I’m sure your timeline is filled with all kinds of posts on the new iPhone. Someone going gaga over its looks, someone wishing he could sell his kidneys to get one and few skeptic about how Apple is taking cues from Samsung! Well, in this article, I’ll lay down for you for you, everything you need to know about the new iPhone X, so you can show off in from of your friends in the office.
At office, you’ll have all kinds of geeks commenting on it. Don’t lose out. Here’s all you need to know and be ready for all kinds of questions. (and some showing off)
Why is it called the X?
Technically, it’s called the iPhone 10. They put an X, cos’ it’s cool. By they way, they also launched the iPhone 8 and 8 plus yesterday (along with the iPhone 10 – Yes, two phones were launched yesterday), and they looked ditto as the old iPhone 7 and 7 plus. Here’s proof.
BTW, where is the iPhone 9?
So, Apple decided to launch an iPhone 8 and 8 plus after the 7 and 7 plus. And then they went on to launch the iPhone X (or ten). But there’s no iPhone 9. Nobody knows why. Just because Apple think it’s cool, they jumped straight from iPhone 8 to iPhone X.
So, what’s so amazing about the new iPhone X?

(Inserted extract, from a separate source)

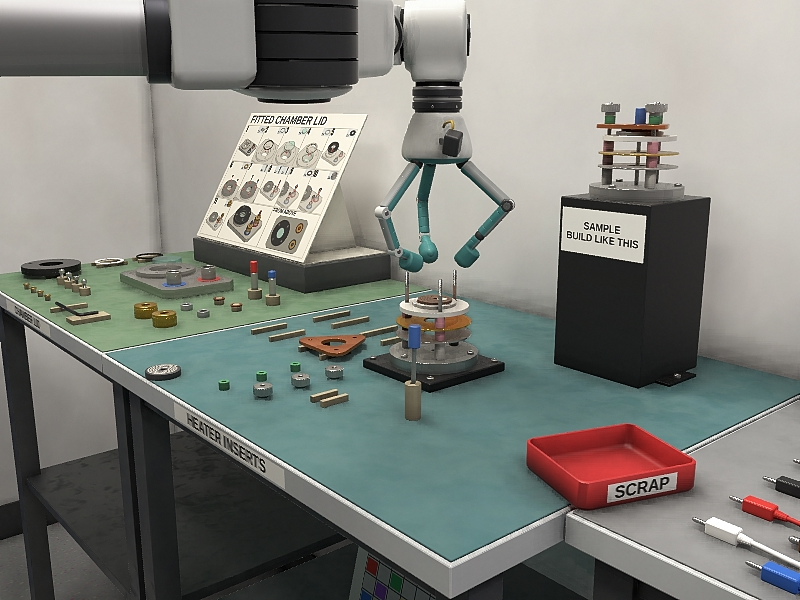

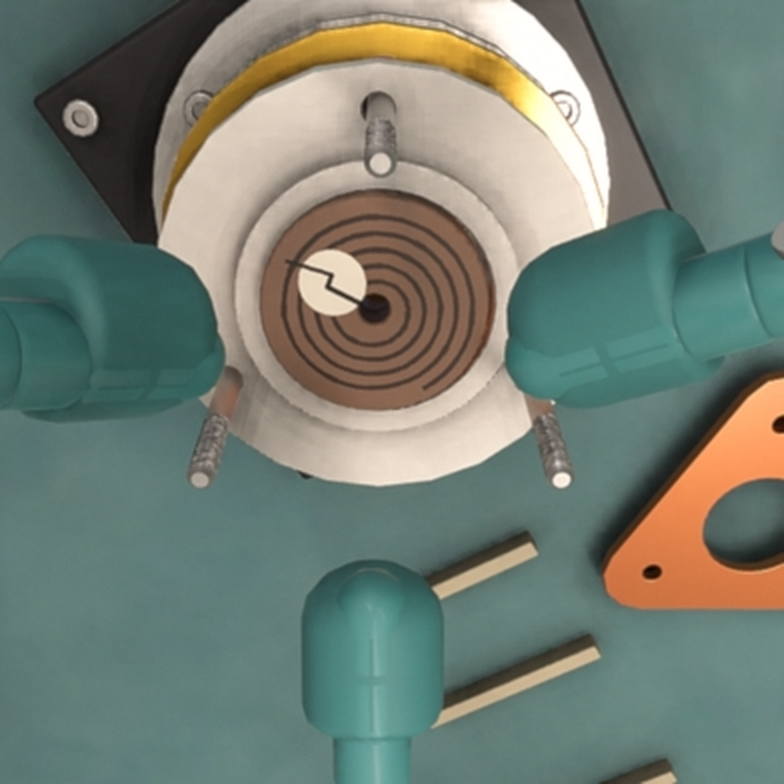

The iPhone X is a pretty good phone actually. It looks kind of similar to the iPhone 7 plus, just that the display is a little more stretched to the edges. You know how the 7 plus has black stripes on the top and bottom with the home button? With the iPhone X, those areas are gone. So, the new feature is.. a bigger display!
A bigger, better display! (Of course)
Second, it got rid of the touch ID.
Remember how you had to swipe your thumb every time you had to unlock or download a new App? Well, Apple got rid of it and instead now introduced “Face ID”. Yes, the phone would now recognize you by your face. Yes, creepy!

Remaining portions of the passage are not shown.